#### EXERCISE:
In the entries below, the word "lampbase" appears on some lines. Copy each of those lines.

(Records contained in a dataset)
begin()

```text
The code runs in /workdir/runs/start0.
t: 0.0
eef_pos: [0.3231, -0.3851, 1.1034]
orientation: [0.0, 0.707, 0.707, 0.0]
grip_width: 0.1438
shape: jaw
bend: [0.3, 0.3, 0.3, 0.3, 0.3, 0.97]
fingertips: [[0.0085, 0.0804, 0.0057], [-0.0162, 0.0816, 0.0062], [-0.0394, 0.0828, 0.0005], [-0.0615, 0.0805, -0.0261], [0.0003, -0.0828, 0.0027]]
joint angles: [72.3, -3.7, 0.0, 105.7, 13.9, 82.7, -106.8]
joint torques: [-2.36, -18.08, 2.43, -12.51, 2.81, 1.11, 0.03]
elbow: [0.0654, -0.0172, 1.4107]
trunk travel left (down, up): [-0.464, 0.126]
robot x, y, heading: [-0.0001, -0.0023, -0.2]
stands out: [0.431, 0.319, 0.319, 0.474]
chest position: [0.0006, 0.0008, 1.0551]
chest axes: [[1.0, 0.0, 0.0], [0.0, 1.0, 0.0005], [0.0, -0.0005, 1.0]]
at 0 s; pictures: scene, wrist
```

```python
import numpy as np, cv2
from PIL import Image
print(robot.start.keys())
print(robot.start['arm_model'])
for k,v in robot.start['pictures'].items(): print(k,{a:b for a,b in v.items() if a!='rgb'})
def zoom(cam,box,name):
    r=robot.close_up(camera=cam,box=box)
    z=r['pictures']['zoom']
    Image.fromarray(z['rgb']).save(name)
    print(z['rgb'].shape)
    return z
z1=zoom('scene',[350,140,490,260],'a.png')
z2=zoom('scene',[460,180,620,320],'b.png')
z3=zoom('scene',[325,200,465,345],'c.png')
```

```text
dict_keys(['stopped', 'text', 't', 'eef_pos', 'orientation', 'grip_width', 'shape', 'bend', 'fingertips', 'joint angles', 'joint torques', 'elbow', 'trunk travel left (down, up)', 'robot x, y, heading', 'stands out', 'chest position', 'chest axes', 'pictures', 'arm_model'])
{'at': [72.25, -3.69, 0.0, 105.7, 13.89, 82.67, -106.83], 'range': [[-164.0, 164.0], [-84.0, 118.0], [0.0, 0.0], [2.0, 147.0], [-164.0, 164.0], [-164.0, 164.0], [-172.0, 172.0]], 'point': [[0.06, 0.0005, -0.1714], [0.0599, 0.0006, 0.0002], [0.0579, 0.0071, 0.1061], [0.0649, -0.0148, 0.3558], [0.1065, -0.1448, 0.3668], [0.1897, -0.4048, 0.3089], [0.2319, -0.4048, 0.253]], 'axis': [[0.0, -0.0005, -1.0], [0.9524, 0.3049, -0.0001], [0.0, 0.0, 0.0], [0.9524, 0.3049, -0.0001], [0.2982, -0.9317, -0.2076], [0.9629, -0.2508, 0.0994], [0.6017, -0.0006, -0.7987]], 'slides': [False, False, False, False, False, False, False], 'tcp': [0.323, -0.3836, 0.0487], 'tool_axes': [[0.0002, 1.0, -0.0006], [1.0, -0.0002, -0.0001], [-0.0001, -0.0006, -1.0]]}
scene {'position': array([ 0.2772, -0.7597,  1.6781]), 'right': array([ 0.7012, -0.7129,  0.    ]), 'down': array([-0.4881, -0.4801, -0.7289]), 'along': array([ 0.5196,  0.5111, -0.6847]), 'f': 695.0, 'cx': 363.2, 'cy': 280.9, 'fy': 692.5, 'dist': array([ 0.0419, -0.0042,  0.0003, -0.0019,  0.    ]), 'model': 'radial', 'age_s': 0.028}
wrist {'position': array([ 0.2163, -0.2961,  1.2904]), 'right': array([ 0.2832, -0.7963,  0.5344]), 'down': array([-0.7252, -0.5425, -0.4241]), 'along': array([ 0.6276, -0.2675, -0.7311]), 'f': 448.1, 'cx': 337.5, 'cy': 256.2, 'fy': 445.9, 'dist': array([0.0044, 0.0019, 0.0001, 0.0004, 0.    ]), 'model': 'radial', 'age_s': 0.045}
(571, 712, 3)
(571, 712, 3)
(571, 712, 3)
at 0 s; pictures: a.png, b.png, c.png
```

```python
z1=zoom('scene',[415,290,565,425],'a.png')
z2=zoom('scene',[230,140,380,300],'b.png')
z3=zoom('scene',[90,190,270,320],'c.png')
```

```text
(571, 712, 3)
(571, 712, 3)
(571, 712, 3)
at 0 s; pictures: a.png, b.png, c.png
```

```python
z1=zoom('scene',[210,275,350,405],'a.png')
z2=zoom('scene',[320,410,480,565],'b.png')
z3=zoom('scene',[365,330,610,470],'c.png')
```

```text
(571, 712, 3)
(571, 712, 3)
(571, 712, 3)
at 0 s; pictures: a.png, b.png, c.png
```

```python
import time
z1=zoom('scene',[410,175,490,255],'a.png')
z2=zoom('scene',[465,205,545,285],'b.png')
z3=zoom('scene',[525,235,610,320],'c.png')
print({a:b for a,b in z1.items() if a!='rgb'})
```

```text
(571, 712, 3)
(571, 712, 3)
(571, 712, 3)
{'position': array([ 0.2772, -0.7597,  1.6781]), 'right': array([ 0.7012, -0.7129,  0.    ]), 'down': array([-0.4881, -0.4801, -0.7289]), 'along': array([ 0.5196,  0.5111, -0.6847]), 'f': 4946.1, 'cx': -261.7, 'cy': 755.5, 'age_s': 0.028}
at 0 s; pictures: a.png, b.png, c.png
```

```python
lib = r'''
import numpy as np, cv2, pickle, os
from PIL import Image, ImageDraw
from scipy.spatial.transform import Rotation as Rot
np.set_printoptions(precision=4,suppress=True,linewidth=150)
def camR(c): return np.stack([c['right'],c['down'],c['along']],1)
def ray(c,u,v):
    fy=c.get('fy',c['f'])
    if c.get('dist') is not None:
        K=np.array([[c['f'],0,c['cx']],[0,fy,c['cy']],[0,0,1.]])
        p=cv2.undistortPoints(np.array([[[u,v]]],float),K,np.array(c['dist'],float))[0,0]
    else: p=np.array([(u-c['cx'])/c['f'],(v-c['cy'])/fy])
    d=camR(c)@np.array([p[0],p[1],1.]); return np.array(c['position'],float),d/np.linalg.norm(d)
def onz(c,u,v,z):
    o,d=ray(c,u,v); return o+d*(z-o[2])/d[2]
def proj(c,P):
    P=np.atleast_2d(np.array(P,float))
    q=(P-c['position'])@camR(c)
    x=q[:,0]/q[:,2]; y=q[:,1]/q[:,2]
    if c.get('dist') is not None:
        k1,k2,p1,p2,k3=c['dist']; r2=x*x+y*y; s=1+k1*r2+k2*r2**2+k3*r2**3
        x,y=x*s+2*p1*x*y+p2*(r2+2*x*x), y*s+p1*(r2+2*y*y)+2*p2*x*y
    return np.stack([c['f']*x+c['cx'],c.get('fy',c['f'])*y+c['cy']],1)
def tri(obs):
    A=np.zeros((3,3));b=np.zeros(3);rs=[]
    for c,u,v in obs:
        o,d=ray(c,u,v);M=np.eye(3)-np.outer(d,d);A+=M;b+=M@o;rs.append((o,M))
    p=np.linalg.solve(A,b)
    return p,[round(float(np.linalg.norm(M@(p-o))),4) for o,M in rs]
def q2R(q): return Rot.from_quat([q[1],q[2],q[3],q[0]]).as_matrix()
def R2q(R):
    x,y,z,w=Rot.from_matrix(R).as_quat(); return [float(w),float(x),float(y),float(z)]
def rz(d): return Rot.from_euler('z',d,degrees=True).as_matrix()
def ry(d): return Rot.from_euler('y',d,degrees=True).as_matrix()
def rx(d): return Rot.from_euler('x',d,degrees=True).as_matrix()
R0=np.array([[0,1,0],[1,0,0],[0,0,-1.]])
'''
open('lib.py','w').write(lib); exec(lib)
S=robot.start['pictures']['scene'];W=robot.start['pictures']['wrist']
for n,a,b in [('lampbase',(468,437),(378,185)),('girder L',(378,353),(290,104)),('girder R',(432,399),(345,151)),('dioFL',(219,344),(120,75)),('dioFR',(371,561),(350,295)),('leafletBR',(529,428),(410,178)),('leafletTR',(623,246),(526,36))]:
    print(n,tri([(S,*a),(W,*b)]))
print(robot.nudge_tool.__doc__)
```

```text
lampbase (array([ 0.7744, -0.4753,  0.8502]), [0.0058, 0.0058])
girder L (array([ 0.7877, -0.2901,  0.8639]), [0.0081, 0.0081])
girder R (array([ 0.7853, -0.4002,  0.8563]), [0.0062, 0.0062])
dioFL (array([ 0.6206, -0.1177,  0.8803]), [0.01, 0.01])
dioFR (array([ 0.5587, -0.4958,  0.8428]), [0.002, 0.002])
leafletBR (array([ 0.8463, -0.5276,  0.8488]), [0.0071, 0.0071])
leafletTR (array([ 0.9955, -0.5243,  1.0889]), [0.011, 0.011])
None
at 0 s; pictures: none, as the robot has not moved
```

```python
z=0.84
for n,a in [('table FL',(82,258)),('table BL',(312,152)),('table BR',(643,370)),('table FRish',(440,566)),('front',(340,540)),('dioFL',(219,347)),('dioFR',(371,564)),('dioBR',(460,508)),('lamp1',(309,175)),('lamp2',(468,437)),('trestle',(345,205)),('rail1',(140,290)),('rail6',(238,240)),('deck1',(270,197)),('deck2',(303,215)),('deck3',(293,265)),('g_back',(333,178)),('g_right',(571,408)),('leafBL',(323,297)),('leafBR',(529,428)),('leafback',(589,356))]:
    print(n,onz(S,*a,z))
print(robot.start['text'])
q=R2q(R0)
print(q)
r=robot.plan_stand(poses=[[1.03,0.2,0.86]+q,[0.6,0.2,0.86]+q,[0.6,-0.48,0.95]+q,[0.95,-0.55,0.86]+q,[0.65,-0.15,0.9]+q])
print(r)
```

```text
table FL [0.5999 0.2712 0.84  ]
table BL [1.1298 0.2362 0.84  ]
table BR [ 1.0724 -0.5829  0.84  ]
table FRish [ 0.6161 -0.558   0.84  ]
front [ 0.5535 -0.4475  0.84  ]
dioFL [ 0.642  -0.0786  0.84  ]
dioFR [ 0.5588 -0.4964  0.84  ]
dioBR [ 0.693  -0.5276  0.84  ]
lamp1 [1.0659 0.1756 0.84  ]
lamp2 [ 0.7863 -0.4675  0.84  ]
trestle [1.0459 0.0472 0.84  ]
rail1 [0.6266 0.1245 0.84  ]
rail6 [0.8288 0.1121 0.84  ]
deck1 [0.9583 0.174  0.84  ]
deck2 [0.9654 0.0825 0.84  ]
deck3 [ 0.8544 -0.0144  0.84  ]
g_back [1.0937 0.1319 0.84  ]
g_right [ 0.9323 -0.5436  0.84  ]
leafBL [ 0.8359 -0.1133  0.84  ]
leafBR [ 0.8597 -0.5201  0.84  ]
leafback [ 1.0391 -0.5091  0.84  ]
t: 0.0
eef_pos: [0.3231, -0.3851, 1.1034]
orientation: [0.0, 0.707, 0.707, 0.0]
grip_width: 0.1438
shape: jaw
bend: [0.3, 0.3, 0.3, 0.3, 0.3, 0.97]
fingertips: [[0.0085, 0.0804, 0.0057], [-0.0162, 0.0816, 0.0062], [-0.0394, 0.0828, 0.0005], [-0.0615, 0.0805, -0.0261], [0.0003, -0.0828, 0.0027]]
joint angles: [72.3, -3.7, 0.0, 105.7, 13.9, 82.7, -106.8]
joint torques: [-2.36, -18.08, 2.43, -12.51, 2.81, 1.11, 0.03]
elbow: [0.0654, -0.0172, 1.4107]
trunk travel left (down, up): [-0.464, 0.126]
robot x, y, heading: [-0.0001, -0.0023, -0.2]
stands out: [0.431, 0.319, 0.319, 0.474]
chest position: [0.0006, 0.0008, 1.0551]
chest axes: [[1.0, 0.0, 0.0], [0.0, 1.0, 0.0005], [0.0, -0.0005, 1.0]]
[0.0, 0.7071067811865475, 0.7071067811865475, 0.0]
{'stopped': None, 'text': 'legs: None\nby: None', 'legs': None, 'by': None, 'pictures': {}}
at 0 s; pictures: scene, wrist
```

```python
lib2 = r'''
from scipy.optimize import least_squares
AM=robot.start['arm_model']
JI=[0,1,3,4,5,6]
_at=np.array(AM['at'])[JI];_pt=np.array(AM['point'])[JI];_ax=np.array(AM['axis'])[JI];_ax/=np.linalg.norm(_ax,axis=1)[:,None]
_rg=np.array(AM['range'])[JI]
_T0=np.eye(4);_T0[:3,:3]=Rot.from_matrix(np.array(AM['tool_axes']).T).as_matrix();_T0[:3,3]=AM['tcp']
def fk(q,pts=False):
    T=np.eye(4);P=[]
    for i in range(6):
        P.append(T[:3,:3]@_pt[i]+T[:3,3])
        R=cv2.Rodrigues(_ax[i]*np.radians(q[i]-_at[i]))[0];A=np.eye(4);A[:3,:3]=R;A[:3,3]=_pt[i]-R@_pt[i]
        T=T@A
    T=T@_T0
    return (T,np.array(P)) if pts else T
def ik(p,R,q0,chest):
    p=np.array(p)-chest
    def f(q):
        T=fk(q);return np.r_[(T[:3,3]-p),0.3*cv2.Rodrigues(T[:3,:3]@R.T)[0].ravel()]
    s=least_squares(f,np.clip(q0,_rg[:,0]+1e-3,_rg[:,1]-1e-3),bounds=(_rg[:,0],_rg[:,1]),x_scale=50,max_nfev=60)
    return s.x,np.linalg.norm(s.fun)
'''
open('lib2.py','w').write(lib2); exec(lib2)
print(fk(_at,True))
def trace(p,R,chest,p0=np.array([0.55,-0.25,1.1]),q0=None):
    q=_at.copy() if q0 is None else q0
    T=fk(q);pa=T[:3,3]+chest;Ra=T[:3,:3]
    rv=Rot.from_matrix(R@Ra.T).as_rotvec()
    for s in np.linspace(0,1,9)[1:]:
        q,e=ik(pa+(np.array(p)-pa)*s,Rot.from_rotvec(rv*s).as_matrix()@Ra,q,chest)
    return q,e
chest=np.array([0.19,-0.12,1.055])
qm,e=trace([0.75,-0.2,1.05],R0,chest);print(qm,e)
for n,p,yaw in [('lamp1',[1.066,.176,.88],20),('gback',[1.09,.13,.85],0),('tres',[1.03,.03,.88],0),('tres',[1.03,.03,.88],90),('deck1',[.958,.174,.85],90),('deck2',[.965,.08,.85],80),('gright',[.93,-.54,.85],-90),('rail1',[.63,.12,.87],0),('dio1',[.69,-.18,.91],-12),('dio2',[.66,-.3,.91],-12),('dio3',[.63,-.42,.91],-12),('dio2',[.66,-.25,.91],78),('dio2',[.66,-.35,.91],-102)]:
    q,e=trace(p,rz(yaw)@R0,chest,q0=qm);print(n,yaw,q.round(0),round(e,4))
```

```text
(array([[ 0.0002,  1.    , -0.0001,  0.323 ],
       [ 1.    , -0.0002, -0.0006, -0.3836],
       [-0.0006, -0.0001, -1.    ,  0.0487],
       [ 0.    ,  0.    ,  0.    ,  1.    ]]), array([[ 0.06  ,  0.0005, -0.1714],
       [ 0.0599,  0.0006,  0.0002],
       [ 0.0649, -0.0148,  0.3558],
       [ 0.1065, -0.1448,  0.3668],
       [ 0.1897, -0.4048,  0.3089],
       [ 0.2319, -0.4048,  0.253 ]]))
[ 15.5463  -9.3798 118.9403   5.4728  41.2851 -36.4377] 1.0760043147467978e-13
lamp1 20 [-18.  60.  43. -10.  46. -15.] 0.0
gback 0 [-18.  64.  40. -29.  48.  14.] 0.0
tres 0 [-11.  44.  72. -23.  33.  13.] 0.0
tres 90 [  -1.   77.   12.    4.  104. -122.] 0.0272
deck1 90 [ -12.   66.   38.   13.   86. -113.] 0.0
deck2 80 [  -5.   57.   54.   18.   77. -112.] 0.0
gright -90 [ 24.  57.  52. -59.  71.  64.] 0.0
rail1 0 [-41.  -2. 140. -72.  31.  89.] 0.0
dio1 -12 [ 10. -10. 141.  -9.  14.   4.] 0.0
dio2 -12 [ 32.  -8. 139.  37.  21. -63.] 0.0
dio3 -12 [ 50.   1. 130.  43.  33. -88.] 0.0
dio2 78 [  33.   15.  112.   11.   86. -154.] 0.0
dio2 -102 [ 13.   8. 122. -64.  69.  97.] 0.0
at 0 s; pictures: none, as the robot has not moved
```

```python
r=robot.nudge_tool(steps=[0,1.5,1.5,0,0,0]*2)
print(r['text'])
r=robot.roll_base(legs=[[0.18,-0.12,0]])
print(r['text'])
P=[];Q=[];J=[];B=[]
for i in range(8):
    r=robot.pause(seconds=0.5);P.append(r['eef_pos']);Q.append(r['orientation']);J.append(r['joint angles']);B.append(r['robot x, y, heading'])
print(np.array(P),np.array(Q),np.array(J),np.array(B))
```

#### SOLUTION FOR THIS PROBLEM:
for n,a,b in [('lampbase',(468,437),(378,185)),('girder L',(378,353),(290,104)),('girder R',(432,399),(345,151)),('dioFL',(219,344),(120,75)),('dioFR',(371,561),(350,295)),('leafletBR',(529,428),(410,178)),('leafletTR',(623,246),(526,36))]:
lampbase (array([ 0.7744, -0.4753,  0.8502]), [0.0058, 0.0058])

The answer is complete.